2.3 On 13th May, 2000, the plaintiff‟s father again took the
plaintiff to the hospital at about 09:00 A.M. The doctor of
another unit was present in OPD who said that the plaintiff‟s
case has been spoiled by the doctors who attended the
plaintiff on 11th and 12th May, 2000. The plaintiff‟s plaster was
cut and he was told that immediate emergency operation was
to be done.
2.4 On 14th May, 2000, the surgery was performed to
amputate the left arm/hand of the plaintiff.
2.5 The plaintiff claimed compensation of `20,00,000/- on the
ground that he was left handed and the amputation of the left
hand had permanently disabled him for the whole life, ruined
his career as well as matrimonial prospects and disfigured him.
3. Defendants' Case
3.1 The defendants admitted the arrival of the plaintiff in the
casualty of Dr. Ram Manohar Lohia Hospital at about 11:00
A.M. where he was referred to orthopedic emergency room
being a case of fracture of left forearm. The plaintiff was
immediately X-rayed in the X-ray room attached to the
emergency and was found having fracture of both the bones of
the forearm with a punctured wound. The plaintiff was taken
to the attached O.T. where the wound was cleaned, analgesic
injection was given and the plaster was applied after setting of
the fracture.
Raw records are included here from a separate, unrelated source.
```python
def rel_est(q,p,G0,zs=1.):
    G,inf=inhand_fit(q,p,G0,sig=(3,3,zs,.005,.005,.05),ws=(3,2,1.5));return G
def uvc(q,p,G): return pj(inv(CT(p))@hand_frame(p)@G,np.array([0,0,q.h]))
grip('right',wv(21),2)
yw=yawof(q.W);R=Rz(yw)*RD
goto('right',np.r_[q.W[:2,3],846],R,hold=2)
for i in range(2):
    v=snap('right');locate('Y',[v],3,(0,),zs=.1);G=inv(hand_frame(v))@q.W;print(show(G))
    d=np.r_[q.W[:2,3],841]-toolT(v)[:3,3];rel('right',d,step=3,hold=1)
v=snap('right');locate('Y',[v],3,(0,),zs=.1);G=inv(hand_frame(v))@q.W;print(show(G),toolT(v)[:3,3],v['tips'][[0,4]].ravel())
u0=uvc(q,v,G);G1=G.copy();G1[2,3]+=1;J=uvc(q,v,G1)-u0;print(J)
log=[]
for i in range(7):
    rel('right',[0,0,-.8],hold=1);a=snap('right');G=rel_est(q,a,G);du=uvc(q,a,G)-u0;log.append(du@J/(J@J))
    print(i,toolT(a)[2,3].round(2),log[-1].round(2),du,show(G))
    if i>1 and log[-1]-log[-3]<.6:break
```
The injection of tetanus toxoid was also given to
the plaintiff and he was asked to report to the hospital next
day in the fracture follow-up clinic.
3.2 On 12th May, 2000, the plaintiff visited the follow-up clinic
of the hospital and he was warned to come to orthopedic
emergency in case of increase in pain.
3.3 On 12th May, 2000 at about 03:00 P.M., the plaintiff again
visited the orthopedic emergency when the plaster was cut to
clean the wound and a new plaster was applied.
3.4 On 13th May, 2000, the doctors found the signs of gas
gangrene and the patient was given all possible treatment like
antibiotics, fasciotomy, hyperbaric oxygen, AGGS, etc. which is
available in a very few hospitals. The plaintiff‟s wound swab
was taken for gram staining and bacterial identification. After
confirmation of gas gangrene by the laboratory test, the limb
was sacrificed after obtaining a mandatory written consent
from his father to save the life of the plaintiff.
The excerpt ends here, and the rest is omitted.